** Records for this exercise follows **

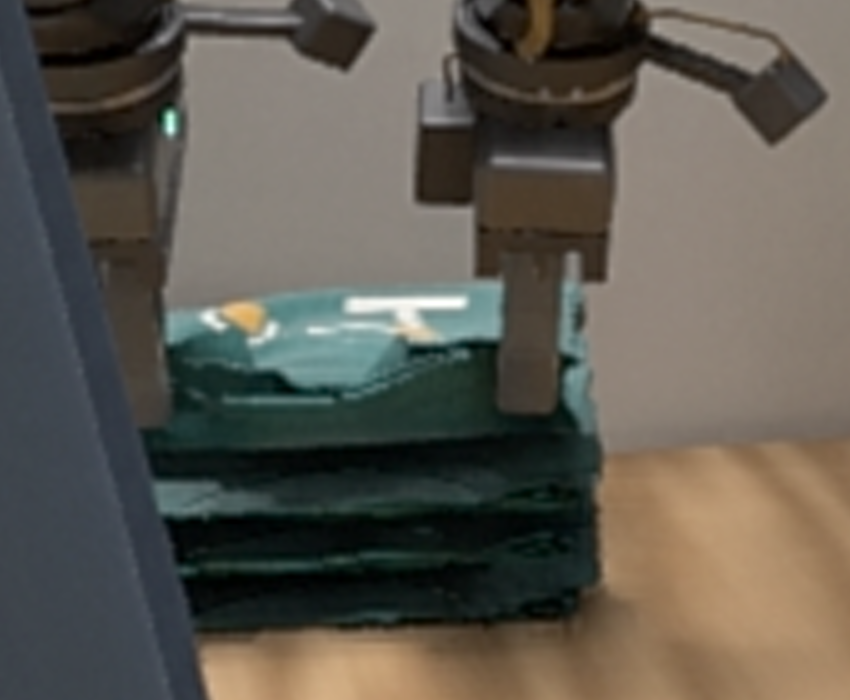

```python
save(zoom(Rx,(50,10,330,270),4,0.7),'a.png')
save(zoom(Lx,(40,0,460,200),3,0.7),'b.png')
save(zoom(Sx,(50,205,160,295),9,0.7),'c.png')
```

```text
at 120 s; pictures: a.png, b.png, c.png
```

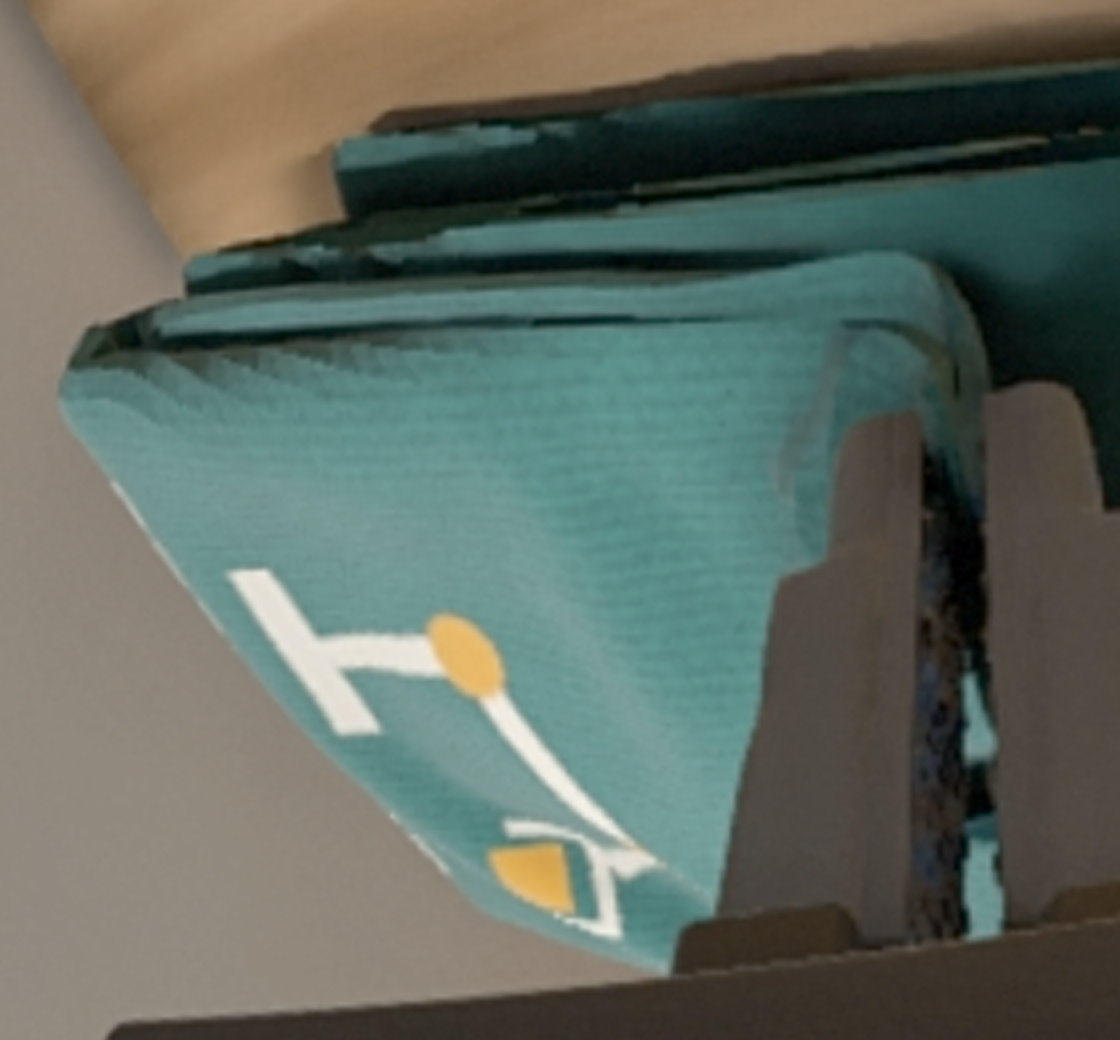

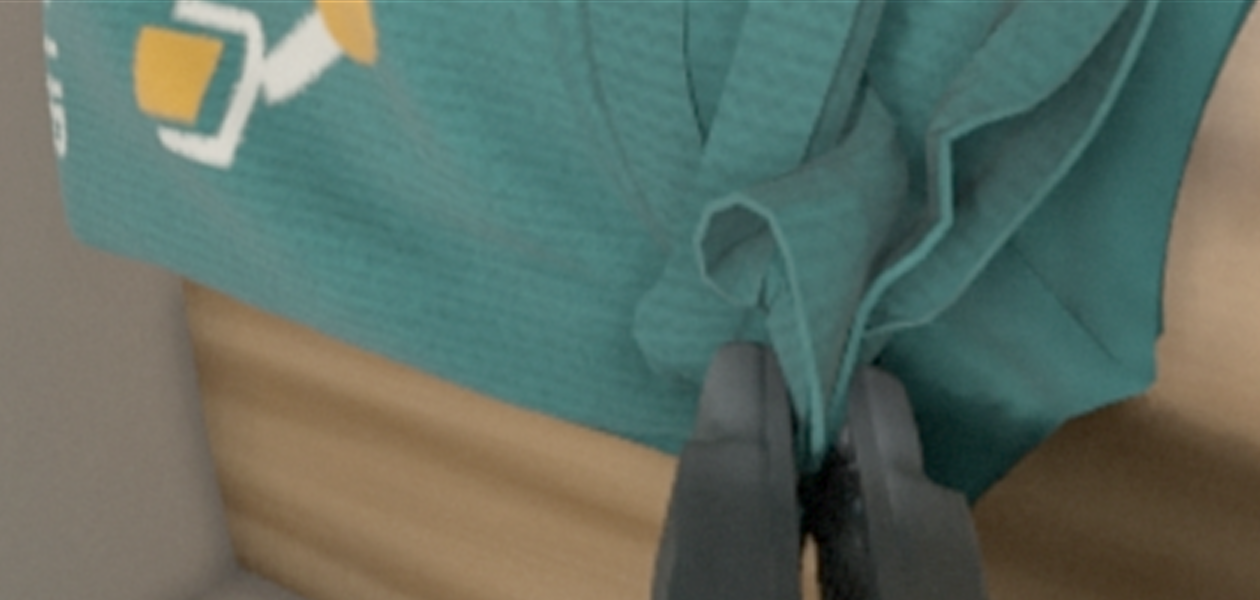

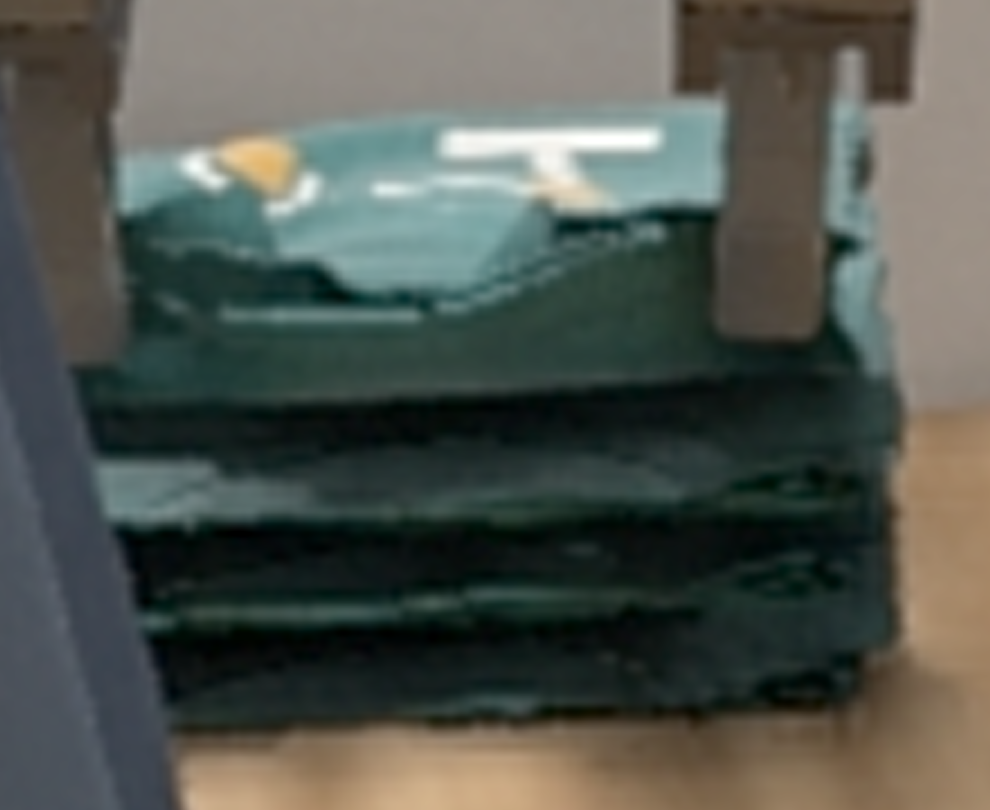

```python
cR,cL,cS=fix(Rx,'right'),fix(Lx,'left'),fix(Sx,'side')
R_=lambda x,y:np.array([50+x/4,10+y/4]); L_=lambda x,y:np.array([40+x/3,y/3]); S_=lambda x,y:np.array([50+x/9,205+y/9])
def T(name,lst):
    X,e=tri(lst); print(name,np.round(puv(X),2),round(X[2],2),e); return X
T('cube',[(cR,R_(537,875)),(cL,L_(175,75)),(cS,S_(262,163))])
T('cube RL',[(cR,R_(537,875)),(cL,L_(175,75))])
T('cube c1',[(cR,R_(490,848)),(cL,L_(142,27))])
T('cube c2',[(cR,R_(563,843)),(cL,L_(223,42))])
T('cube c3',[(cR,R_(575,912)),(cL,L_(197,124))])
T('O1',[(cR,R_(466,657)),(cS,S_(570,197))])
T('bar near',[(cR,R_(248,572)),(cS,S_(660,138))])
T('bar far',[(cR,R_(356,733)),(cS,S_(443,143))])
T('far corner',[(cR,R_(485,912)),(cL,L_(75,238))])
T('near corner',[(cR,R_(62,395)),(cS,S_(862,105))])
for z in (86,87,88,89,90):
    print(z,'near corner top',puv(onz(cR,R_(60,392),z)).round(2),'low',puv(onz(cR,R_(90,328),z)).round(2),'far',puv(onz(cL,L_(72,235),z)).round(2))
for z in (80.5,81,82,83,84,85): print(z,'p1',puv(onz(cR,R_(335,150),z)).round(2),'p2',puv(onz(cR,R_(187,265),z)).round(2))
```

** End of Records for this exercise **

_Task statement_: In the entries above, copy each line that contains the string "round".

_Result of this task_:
    X,e=tri(lst); print(name,np.round(puv(X),2),round(X[2],2),e); return X
    print(z,'near corner top',puv(onz(cR,R_(60,392),z)).round(2),'low',puv(onz(cR,R_(90,328),z)).round(2),'far',puv(onz(cL,L_(72,235),z)).round(2))
for z in (80.5,81,82,83,84,85): print(z,'p1',puv(onz(cR,R_(335,150),z)).round(2),'p2',puv(onz(cR,R_(187,265),z)).round(2))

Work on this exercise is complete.